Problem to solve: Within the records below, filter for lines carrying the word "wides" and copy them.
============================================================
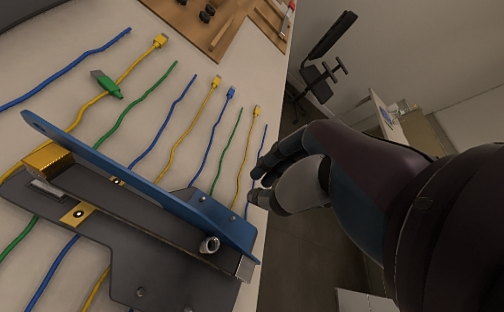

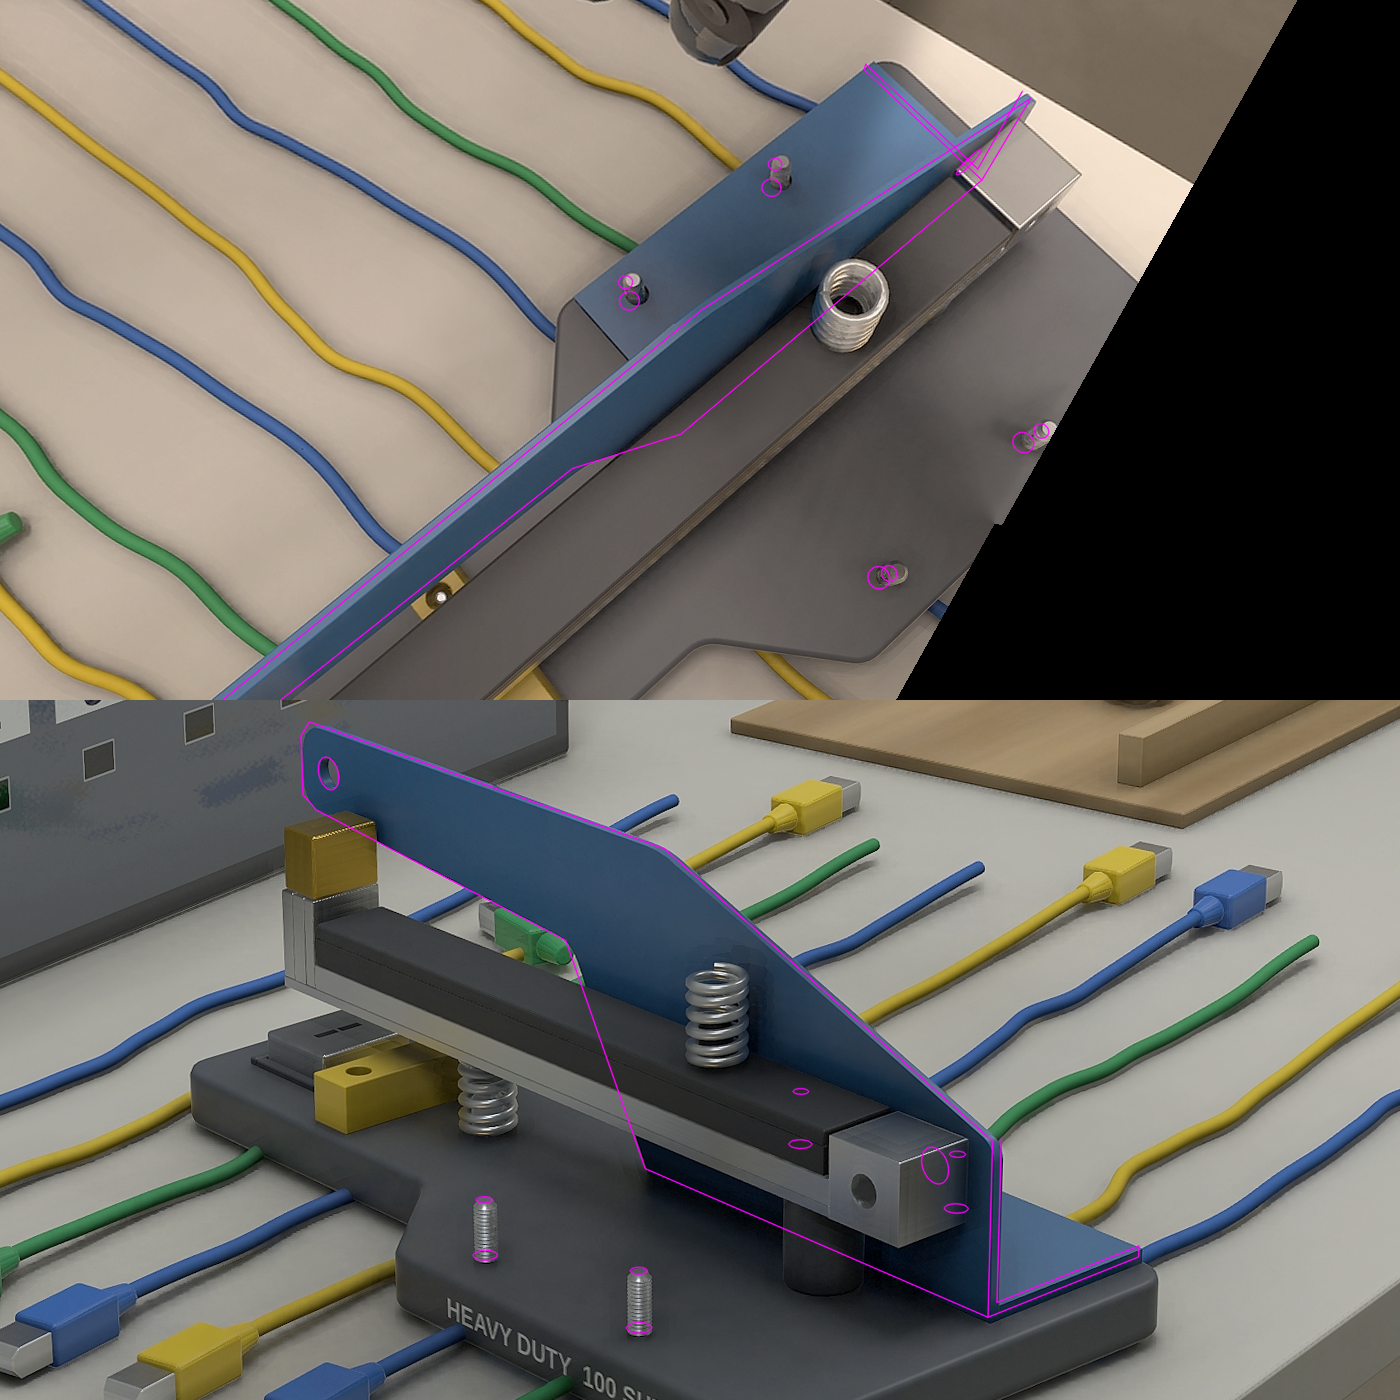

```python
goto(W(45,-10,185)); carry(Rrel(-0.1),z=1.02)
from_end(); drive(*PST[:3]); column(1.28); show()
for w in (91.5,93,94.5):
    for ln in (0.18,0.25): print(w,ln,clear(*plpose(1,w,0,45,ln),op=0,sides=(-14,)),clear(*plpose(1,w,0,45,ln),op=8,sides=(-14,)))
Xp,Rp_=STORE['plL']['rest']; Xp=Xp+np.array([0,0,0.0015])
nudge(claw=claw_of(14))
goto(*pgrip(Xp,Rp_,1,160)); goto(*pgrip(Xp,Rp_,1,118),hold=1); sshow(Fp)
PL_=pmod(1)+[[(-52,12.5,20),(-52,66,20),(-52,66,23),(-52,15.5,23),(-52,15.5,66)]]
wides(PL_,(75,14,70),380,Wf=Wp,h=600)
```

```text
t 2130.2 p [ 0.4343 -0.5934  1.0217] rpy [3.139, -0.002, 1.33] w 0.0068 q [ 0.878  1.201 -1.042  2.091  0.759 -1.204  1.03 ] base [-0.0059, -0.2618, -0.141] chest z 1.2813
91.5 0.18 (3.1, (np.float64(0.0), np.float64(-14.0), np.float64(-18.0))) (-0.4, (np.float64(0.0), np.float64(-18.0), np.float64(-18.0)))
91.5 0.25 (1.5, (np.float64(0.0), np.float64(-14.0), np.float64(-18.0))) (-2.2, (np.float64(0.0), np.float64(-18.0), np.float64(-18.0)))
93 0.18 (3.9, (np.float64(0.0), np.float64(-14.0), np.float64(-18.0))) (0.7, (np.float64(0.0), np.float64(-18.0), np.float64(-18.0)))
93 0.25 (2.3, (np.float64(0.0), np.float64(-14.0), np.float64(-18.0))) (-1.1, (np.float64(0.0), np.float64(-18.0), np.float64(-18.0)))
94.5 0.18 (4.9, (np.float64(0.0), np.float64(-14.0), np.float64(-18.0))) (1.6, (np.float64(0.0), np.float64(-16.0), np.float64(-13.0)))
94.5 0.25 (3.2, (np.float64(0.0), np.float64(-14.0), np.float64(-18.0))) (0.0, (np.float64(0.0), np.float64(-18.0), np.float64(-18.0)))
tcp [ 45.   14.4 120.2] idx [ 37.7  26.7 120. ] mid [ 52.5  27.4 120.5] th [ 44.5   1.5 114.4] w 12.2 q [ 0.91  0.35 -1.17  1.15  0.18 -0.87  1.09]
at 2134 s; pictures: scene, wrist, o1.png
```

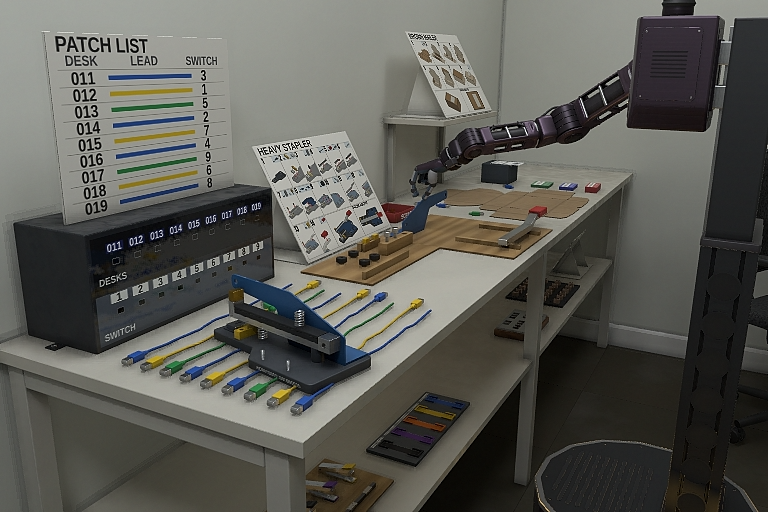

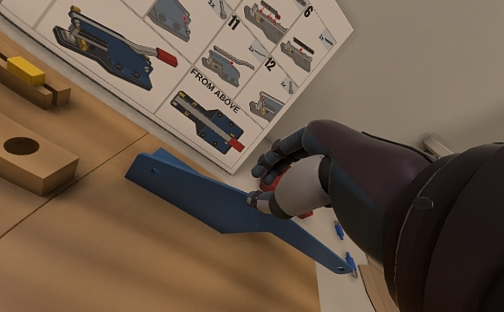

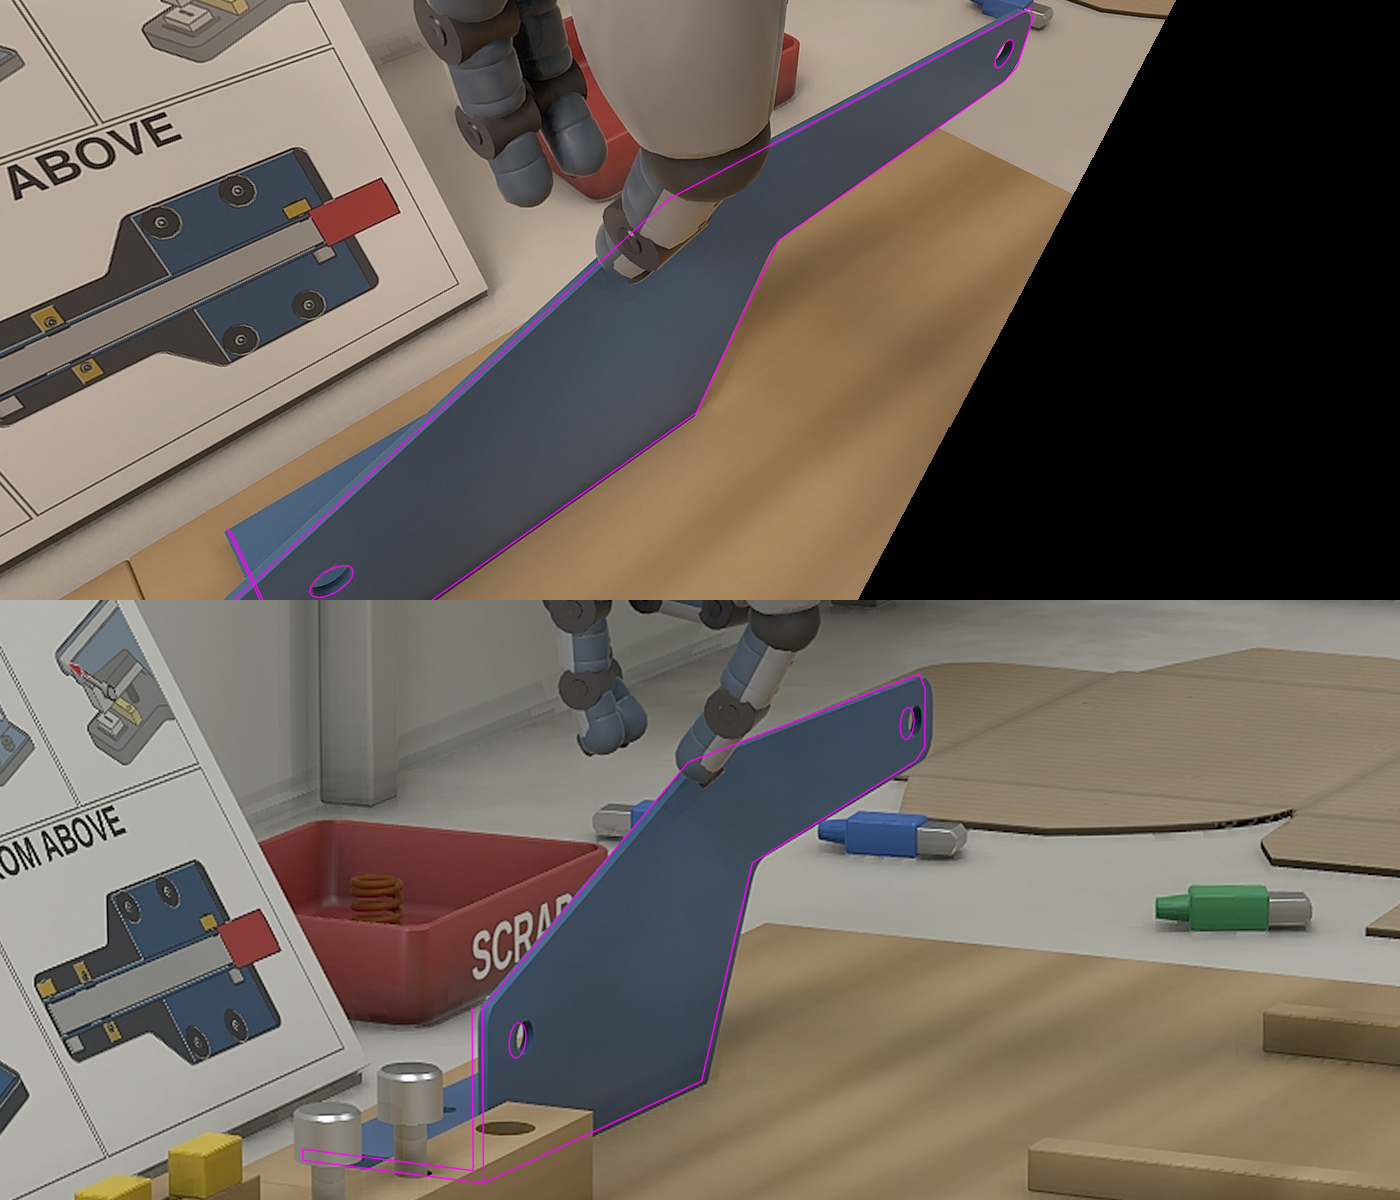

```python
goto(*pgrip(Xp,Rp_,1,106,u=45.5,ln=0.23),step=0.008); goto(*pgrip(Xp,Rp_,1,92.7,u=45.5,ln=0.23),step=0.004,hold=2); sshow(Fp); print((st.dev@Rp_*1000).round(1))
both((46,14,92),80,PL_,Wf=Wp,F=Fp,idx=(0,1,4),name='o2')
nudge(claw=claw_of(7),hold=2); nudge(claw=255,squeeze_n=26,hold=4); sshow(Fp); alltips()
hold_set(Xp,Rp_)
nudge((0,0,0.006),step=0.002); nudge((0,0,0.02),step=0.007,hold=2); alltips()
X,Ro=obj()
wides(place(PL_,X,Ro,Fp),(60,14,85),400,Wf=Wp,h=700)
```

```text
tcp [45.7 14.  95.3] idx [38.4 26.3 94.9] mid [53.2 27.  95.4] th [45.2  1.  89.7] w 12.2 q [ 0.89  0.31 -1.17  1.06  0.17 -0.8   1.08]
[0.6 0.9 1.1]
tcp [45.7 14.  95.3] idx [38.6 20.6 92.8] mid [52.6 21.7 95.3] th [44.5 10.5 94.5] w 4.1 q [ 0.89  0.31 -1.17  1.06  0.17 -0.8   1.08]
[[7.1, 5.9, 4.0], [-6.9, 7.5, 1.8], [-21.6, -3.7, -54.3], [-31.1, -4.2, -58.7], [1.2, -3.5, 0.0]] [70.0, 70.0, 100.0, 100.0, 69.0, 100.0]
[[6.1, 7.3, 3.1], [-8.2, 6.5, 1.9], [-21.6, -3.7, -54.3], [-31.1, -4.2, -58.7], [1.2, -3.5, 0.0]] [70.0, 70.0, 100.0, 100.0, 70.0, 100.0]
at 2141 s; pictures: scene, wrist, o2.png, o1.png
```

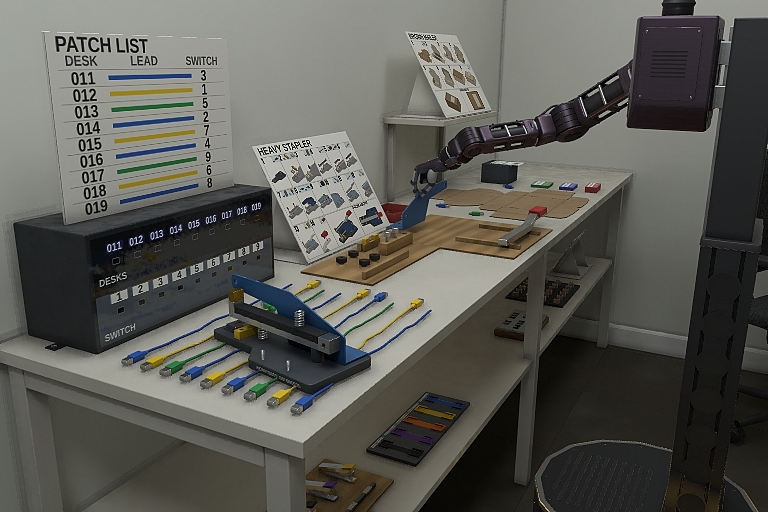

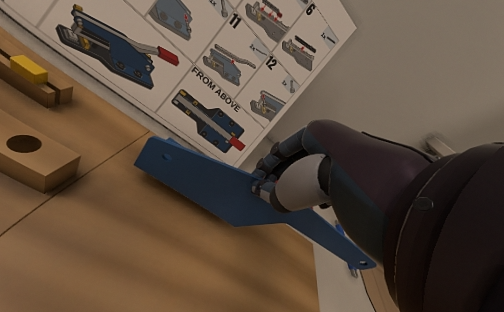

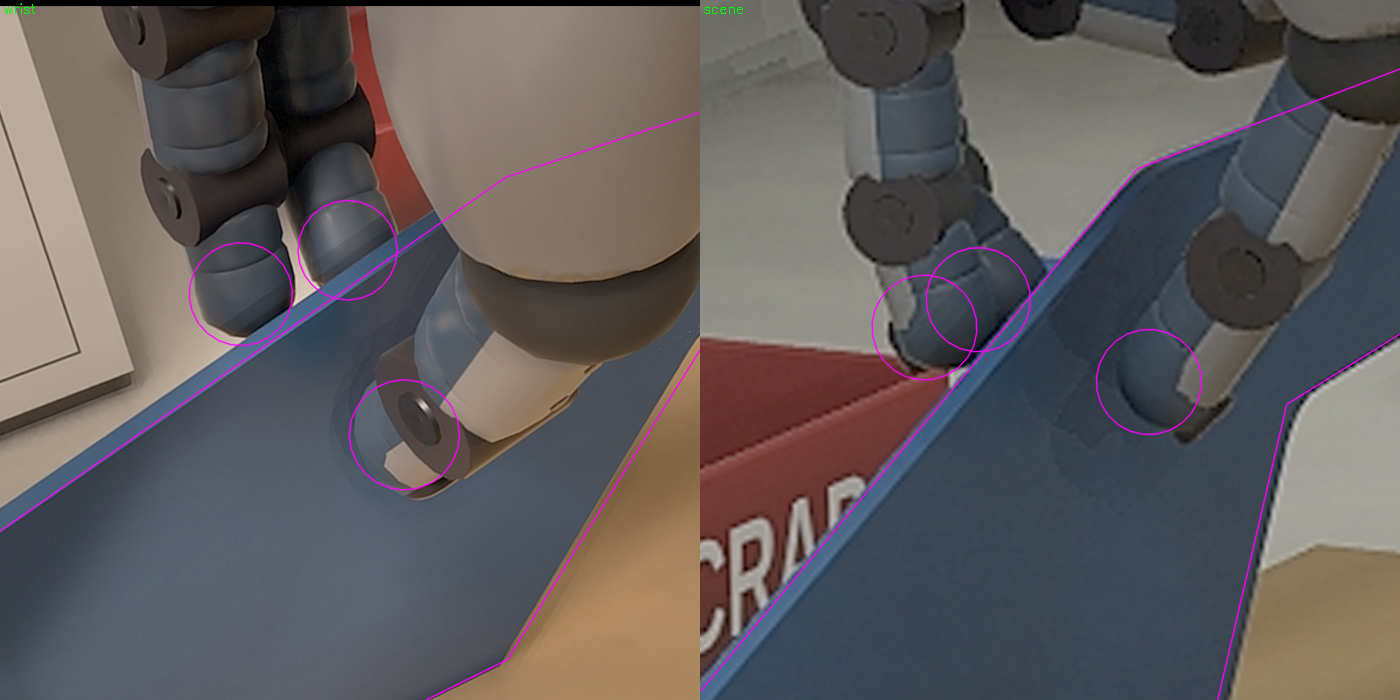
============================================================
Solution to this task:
wides(PL_,(75,14,70),380,Wf=Wp,h=600)
wides(place(PL_,X,Ro,Fp),(60,14,85),400,Wf=Wp,h=700)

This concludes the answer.